Bundesverband Rauchfreie Alternative e.V.
BVRA e.V.
Der Bundesverband Rauchfreie Alternative e.V.
ID: 416230341482-46
Lobbying Activity
Response to Revised recommendation on smoke-free environments
19 Jul 2022
Der Bundesverband Rauchfreie Alternative e.V. lehnt eine Erweiterung der „Empfehlung des Rates von 2009 über rauchfreie Umgebungen“ auf die Produktgruppe der E-Zigaretten ab.
Als Begründung für diese Erweiterung wird einerseits die WHO zitiert und andererseits auf mögliche Expositionen in den Aerosolen hingewiesen. Eine solche gesundheitsschädliche Exposition ist aber nicht festzustellen. Selbst der sehr stark kritisierte SCHEER Report kommt zu dem Schluss, dass es nur geringe Anhaltspunkte für eine mögliche gesundheitliche Schädigung gibt.
Der WHO und auch dem SCHEER Report wurde in der Vergangenheit immer wieder eine einseitige Betrachtung vorgeworfen und eine ungenügende Berücksichtigung von Forschungsergebnissen, die das Prinzip der Tobacco Harm Reduction stärker in den Blickpunkt rücken. Die nachgewiesenen und gemessenen Expositionen sind derart gering, dass selbst die WHO solche Konzentrationen in der Umgebungsluft als gesundheitlich unbedenklich einstuft. Von einer Gefahr für die nichtrauchende bzw. nichtdampfende Bevölkerung kann hierbei kaum die Rede sein.
Verbote und starke Restriktionen führen im Verhalten der Menschen zumeist zum genauen Gegenteil des Beabsichtigten. Wenn man z.B. Raucherzonen an den Bahnhöfen abschafft, dann wird es die Menschen dazu veranlassen, nicht mehr mit dem Zug, sondern wieder mit dem Auto zu fahren. Die Folge ist eine Verfehlung der Klimaziele im CO2 Ausstoß. Wenn man bei E-Zigaretten die Aromen verbietet oder den Verkauf und die Nutzung stark einschränkt, führt das zu einer Erhöhung der Raucherquote innerhalb kürzester Zeit. Genauso geschieht es gerade sehr deutlich in etlichen US amerikanischen Bundesstaaten. Das sind keine vagen Befürchtungen oder Mutmaßungen, sondern es passiert wirklich! Dies lässt sich derzeit weltweit beobachten.

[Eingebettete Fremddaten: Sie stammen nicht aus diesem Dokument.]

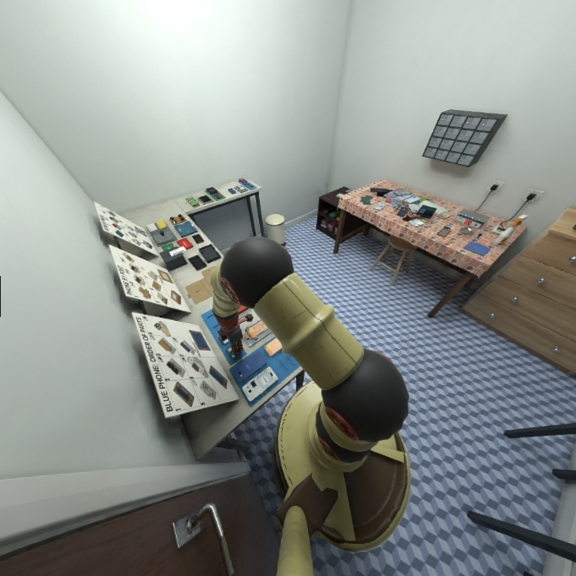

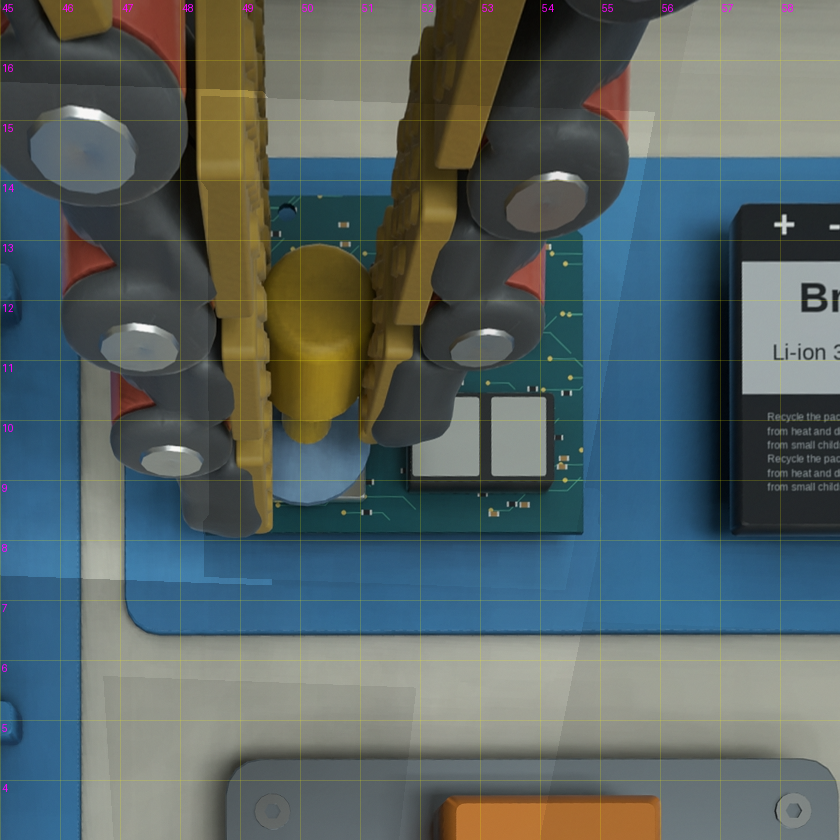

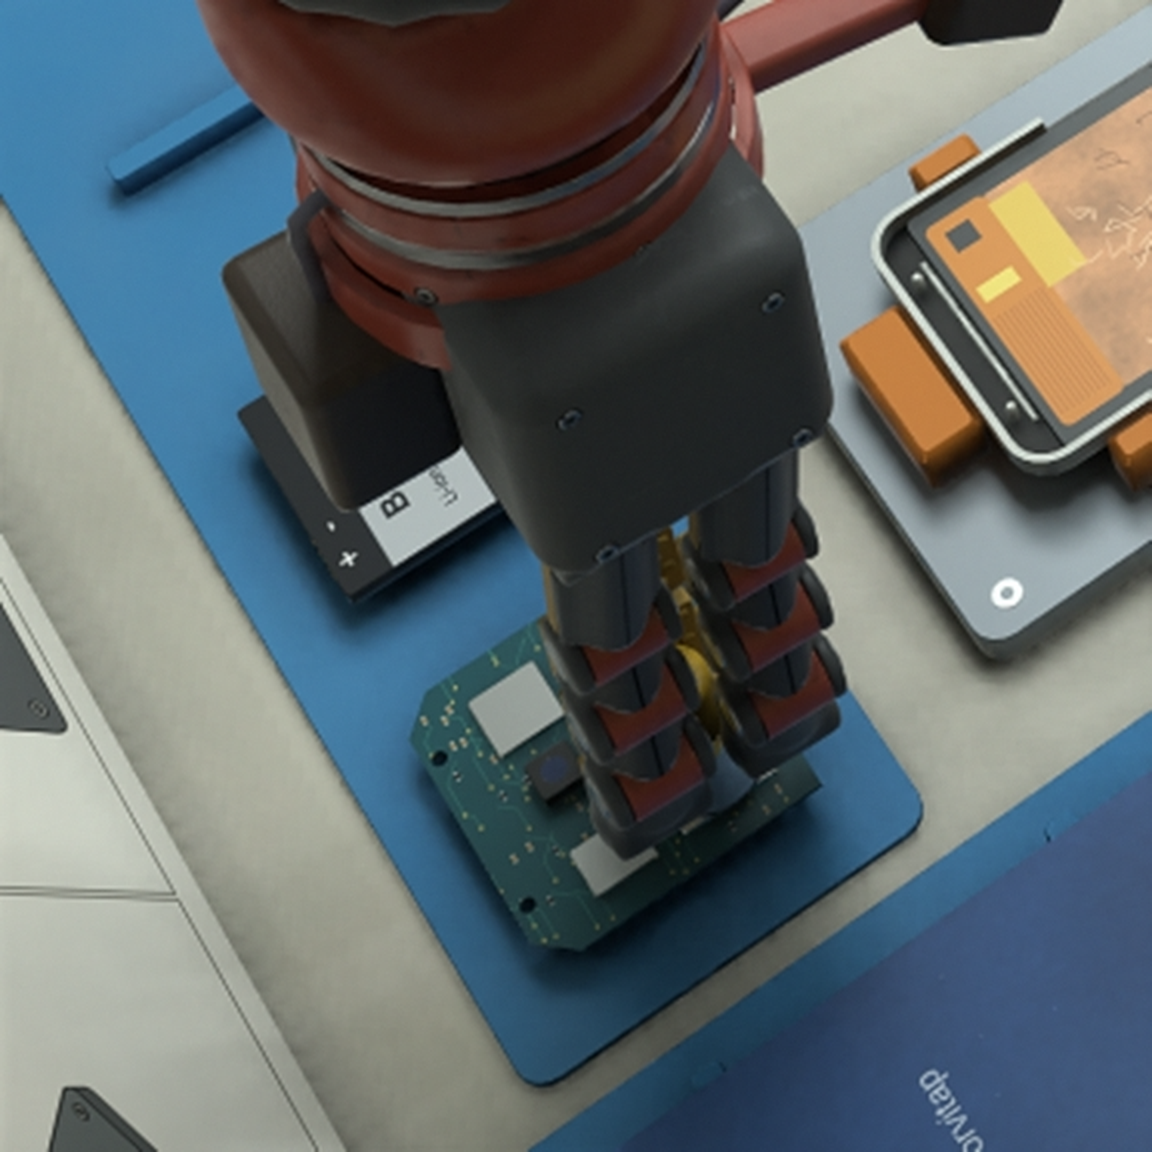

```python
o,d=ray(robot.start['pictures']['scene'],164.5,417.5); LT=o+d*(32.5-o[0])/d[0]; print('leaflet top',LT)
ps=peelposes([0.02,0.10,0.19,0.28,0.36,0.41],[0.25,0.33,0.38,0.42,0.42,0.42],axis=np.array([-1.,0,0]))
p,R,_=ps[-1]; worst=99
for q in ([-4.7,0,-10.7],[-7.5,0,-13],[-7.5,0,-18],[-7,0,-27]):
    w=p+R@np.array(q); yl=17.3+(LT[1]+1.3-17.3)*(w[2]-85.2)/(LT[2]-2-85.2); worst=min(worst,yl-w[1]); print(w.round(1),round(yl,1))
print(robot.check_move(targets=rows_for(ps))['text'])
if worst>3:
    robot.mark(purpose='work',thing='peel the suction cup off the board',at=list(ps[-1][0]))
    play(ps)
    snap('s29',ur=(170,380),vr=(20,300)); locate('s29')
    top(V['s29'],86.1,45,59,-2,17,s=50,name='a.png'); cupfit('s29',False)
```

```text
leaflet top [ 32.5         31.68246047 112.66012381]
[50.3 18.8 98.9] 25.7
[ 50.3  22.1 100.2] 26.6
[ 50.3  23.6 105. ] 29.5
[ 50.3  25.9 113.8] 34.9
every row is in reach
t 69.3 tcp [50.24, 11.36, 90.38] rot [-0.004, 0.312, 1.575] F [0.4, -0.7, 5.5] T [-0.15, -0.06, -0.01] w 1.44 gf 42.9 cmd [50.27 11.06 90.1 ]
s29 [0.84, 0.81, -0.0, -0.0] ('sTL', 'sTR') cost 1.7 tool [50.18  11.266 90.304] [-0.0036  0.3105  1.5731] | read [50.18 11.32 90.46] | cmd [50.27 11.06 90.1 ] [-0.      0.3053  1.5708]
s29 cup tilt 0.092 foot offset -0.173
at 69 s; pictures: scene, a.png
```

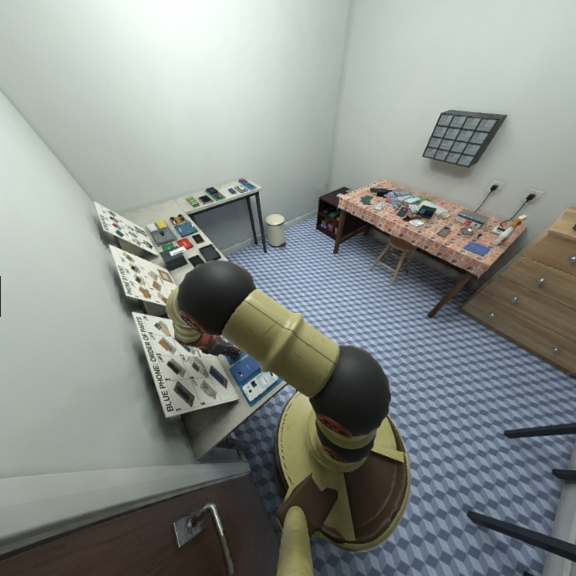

Großbritannien hat gezeigt, wie Tabakkontrolle wirksam funktioniert. Die Tabakzigarette ist dort sehr teuer und zugleich fördert man wesentlich weniger schädliche Alternativen wie eben die E-Zigarette. Es fehlt die Verbrennung und daher wird das Krebsrisiko von Public Health England nur noch mit 0,5 Prozent im Vergleich zur Tabakzigarette angesetzt.
Schweden hat ebenfalls eine sehr niedrige Raucherquote. Sie erreichen das durch das Harm Reduction Produkt Snus.
Alle Maßnahmen, die die Verfügbarkeit von alternativen Produkten zum Tabak einschränken, laufen dem gesteckten Ziel des Europe Beating Cancer Plan entgegen. Artikel 1(d) der FCTC stellt hierzu sogar klar, dass Tabakkontrolle "a range of supply, demand and harm reduction strategies that aim to improve the health of a population by eliminating or reducing their consumption of tobacco products and exposure to tobacco smoke" bedeutet.
Selbst das stets wiederholte Argument, die E-Zigarette würde angeblich als Einstiegsdroge fungieren, ist bei wissenschaftlicher Betrachtung nur eines: eine unbewiesene und haltlose Hypothese. Nirgendwo weltweit lassen sich dazu belastbare Zahlen finden. Wer diese Jugendschutzkarte „spielt“, argumentiert mit Ängsten und Gefühlen, um ein unerwünschtes Verhalten zu unterbinden. Wissenschaftlich oder empirisch nachweisbar ist diese Befürchtung bis heute nicht.
Fazit:
Verbote und starke Restriktionen führen zu einem Ausweichverhalten der Betroffenen und erhöhen das Risiko eines unkontrollierbaren Schwarzmarktes. Im Falle der E-Zigarette führt ein Verbot zu einer Rückkehr zur Tabakzigarette. Das kann im Sinne des Europe Beating Cancer Plan und der Tabakkontrolle nicht gewünscht sein!
Sowohl gesundheitsschädliche Expositionen, als auch ein Gateway-Effekt lassen sich nach Jahren der Nutzung einfach nicht feststellen.
Einschränkungen der Persönlichkeitsrechte lassen sich nur mit einer Gefahr für Andere rechtfertigen. Diese sehen wir im Fall der E-Zigarette als nicht gegeben an.